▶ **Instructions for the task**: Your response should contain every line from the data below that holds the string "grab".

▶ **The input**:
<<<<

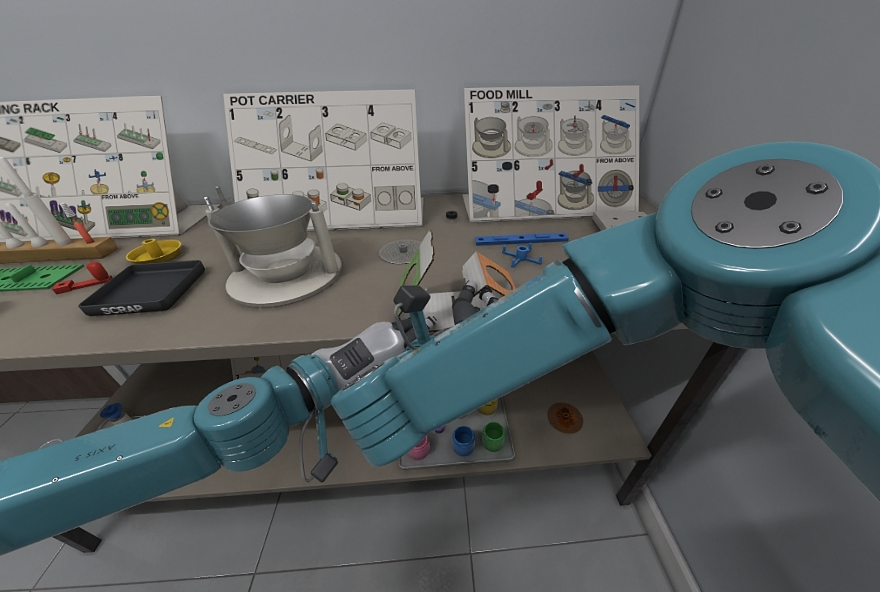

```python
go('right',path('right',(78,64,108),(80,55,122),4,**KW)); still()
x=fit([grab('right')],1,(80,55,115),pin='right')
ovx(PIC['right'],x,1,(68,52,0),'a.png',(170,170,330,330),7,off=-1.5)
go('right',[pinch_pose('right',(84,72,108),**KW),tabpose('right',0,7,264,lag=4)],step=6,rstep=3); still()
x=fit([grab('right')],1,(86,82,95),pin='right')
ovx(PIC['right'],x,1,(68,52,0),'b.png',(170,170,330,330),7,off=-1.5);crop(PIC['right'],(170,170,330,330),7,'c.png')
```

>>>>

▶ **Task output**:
x=fit([grab('right')],1,(80,55,115),pin='right')
x=fit([grab('right')],1,(86,82,95),pin='right')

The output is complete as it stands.